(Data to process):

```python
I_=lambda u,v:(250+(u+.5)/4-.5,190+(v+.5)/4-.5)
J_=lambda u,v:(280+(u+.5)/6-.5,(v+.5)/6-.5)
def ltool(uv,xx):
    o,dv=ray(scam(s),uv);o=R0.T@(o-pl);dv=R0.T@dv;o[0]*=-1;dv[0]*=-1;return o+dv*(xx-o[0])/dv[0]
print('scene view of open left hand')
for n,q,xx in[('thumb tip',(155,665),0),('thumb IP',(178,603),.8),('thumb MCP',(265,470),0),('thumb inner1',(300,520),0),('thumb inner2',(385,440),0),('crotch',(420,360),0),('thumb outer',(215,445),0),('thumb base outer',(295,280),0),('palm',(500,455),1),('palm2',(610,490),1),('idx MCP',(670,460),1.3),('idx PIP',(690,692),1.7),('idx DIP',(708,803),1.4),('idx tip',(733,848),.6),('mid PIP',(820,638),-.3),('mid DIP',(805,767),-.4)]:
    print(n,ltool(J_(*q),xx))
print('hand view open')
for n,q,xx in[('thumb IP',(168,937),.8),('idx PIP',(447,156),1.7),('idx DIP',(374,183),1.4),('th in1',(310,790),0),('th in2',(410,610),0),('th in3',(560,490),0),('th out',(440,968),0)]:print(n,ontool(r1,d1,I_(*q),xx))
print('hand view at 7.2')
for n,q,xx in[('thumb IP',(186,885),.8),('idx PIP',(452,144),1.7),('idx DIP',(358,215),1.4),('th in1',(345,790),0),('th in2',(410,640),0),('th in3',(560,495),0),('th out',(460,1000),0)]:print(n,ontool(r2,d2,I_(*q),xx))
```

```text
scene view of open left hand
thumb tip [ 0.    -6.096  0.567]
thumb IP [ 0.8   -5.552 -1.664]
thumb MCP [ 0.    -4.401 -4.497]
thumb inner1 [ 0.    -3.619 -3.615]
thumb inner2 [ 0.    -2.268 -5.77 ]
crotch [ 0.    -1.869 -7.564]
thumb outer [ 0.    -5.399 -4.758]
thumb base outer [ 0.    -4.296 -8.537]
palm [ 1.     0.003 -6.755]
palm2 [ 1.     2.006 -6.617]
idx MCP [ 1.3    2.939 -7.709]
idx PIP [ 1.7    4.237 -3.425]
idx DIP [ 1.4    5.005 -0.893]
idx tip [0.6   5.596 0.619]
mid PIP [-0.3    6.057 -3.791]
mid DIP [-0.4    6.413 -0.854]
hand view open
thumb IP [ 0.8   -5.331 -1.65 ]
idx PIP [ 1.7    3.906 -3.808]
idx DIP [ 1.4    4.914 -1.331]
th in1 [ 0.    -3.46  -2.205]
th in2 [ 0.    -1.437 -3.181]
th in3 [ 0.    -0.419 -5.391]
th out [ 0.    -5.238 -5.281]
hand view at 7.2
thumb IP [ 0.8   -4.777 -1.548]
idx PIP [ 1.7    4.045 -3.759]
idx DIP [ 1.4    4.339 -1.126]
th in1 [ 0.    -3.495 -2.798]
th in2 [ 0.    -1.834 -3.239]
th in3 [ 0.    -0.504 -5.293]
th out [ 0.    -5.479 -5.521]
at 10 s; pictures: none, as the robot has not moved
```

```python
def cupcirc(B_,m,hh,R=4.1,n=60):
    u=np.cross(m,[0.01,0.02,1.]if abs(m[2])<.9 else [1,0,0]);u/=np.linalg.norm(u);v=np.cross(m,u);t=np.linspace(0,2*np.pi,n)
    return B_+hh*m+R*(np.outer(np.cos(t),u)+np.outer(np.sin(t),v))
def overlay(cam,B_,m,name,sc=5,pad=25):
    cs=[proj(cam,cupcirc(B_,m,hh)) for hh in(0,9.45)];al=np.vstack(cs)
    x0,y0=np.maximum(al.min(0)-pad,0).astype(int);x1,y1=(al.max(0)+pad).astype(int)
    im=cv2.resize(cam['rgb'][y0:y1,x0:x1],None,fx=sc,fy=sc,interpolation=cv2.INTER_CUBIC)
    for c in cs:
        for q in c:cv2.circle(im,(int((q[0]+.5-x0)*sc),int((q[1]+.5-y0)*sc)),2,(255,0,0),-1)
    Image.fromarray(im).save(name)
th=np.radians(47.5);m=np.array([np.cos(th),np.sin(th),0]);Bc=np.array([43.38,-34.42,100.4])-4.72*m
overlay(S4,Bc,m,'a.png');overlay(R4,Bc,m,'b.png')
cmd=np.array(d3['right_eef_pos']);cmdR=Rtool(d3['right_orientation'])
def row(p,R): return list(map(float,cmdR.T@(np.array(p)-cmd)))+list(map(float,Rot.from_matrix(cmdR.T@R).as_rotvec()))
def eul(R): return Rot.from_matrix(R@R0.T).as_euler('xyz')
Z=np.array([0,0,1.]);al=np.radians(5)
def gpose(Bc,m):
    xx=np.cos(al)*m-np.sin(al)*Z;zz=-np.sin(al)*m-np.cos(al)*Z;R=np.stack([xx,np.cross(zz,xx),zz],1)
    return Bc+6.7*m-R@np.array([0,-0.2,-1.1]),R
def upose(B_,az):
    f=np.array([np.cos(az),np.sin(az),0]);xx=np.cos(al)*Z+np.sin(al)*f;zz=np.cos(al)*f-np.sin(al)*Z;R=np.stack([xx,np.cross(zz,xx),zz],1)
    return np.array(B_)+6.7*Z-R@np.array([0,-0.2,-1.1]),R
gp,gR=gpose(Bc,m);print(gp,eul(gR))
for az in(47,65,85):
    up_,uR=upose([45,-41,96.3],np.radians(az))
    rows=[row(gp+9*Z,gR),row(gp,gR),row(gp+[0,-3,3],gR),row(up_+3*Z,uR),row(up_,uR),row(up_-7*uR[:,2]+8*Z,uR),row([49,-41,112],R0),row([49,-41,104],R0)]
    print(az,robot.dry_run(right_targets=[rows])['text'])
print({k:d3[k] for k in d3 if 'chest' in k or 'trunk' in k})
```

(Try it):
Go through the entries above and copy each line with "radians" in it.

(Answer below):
th=np.radians(47.5);m=np.array([np.cos(th),np.sin(th),0]);Bc=np.array([43.38,-34.42,100.4])-4.72*m
Z=np.array([0,0,1.]);al=np.radians(5)
    up_,uR=upose([45,-41,96.3],np.radians(az))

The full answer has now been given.